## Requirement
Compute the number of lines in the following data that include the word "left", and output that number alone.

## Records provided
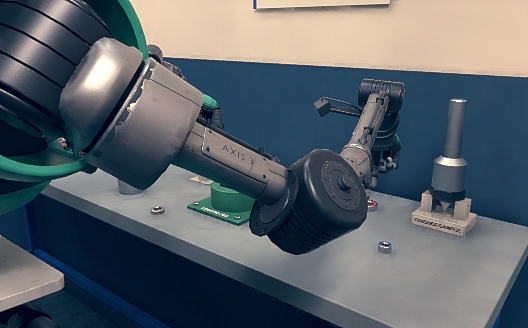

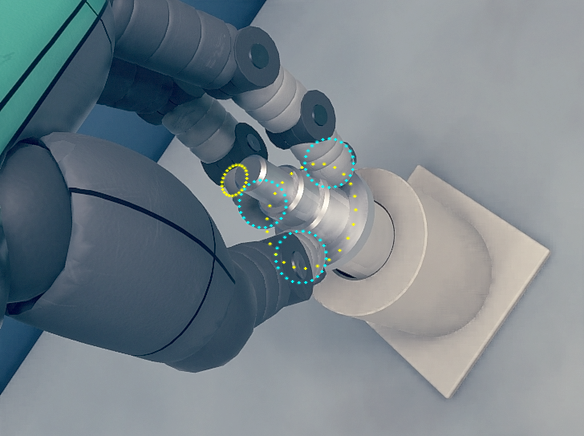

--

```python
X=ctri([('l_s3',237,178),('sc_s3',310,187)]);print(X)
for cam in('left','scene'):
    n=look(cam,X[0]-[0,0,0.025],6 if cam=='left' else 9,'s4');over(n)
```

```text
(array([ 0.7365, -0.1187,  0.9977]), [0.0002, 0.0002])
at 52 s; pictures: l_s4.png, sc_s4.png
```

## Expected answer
2